As part of the Marawi rehabilitation, the DA is developing 10,000 hectares of white corn farms in Lanao.

DA allots P500 M for rice-corn blend
(The Philippine Star) - January 14, 2018 - 12:00am

MANILA, Philippines — The Department of Agriculture (DA) plans to spend at least half a billion pesos to facilitate the entry of the rice-corn blend in the local market.

Agriculture Secretary Emmanuel Piñol said the agency has committed an initial P50 million to the Philippine Maize Federaton (PhilMaize).

“We will start entering the commercial markets in the second quarter. For this year, our target is to infuse 500,000 metric tons of corn component into our staple food supply and that should effectively cover whatever shortage we have in  grains,” Piñol said.

As part of the Marawi rehabilitation, the DA is developing 10,000 hectares of white corn farms in Lanao.

The DA will also ensure the availability of quality corn seeds and provide capacity building, farm mechanization equipment and post-harvest facilities.
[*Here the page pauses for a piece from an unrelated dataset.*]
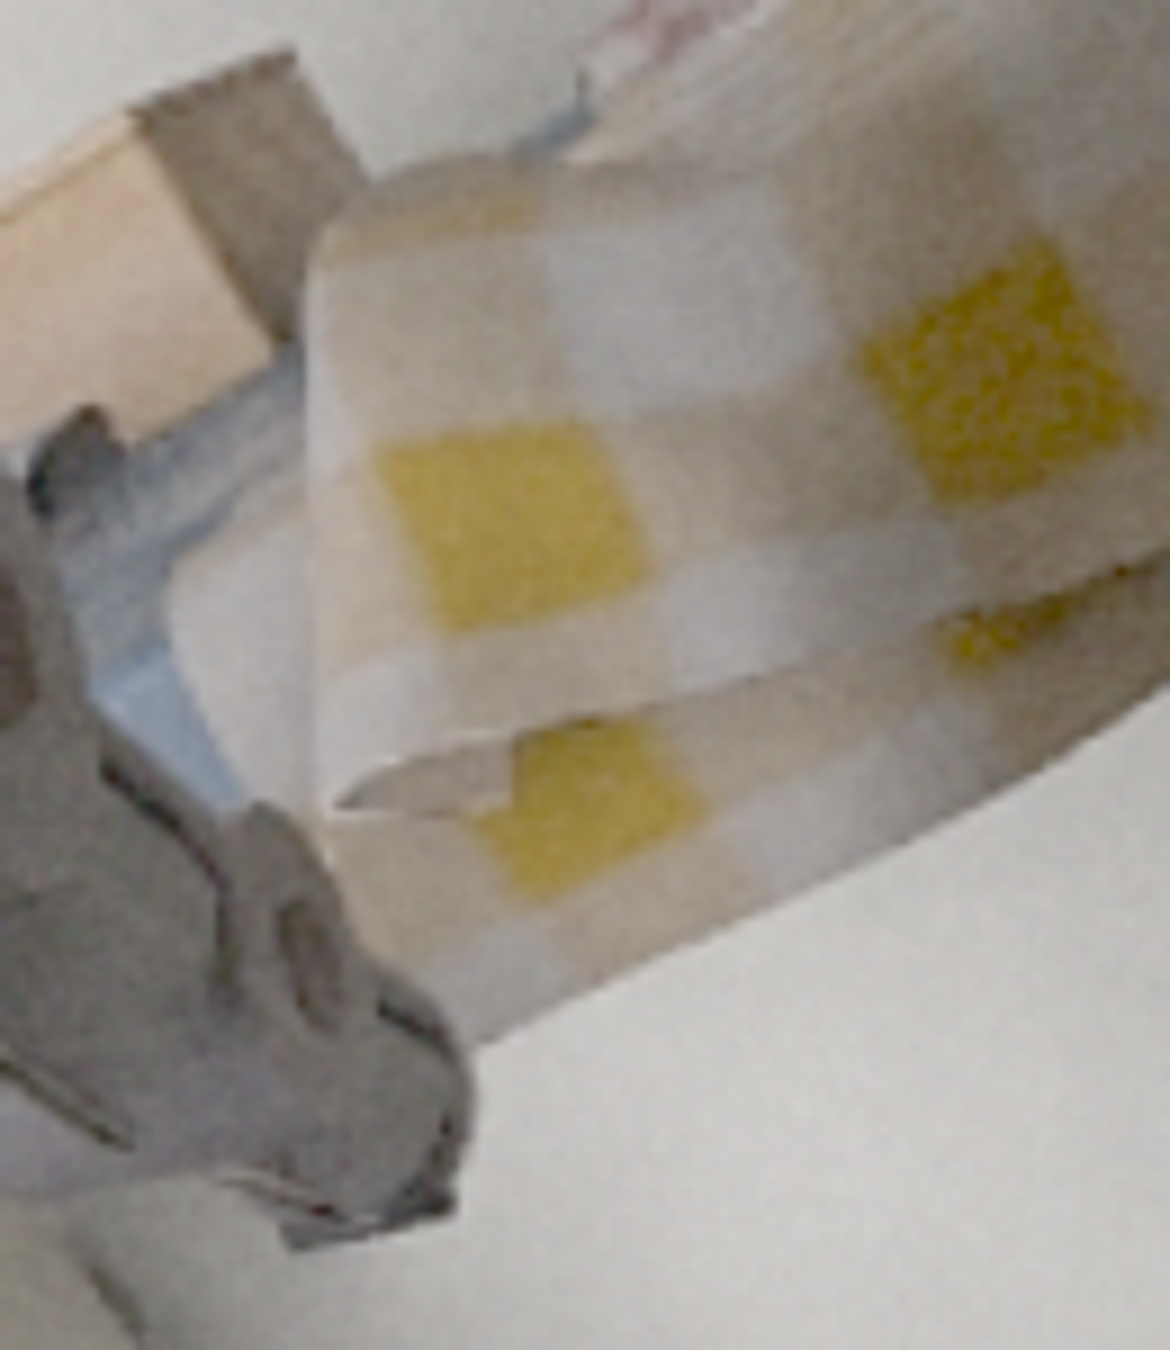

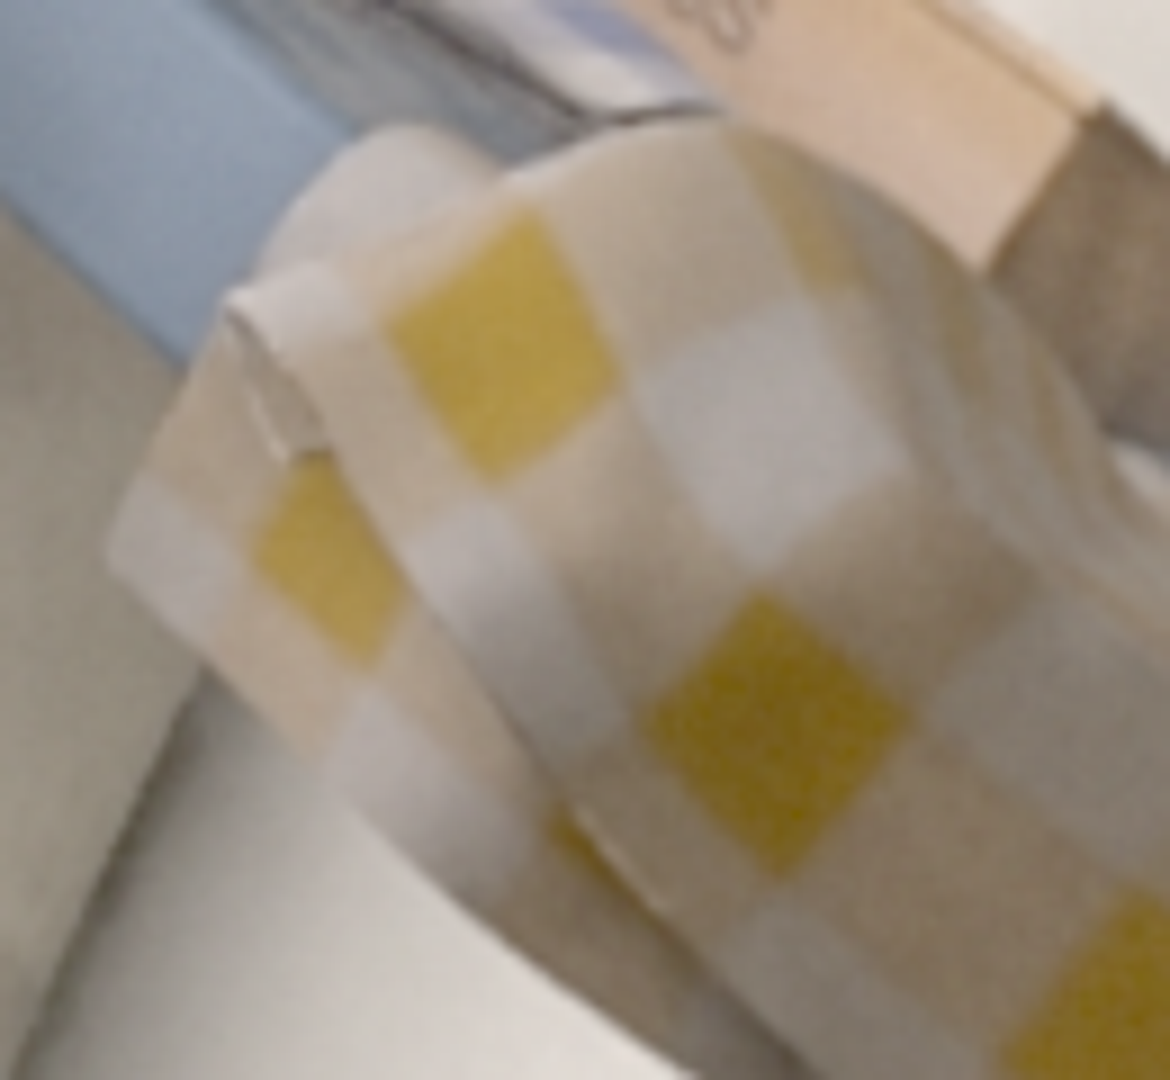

The rice-corn blend will be available in NFA outlets in Metro Manila and in major supermarkets including SM, Rustan’s and Robinson’s.  It will be priced lower than the average retail price of rice.

The average price of regular-milled rice is P36 per kilogram.

PhilMaize, on the other hand, will supply quality rice-corn blend.

Last year, domestic consumption of rice reached 12.9 million metric tons (MT) while production was only 11.5 million MT or a shortfall of 1.4 million MT.

The local industry is promoting the rice-corn blend as a health food because corn has lower calorie and carbohydrate content compared to rice.

Studies also showed that corn contains more vitamins, minerals and proteins than white rice.  Blending the two will give more nutritional benefits to consumers.

One in five Filipinos eats white corn grits as staple food next to rice.

In Zamboanga Peninsula alone, the per capita consumption of corn at 160 kilograms is higher than the national per capita consumption of rice at 110 kg.

Corn was considered as a “poor man’s rice” in the 1960s when rice shortage forced many Filipinos to eat inferior rice mixed with rough corn grits.

Approximately one-third of Filipino farmers, or 1.8 million individuals, depend on corn as their major source of livelihood.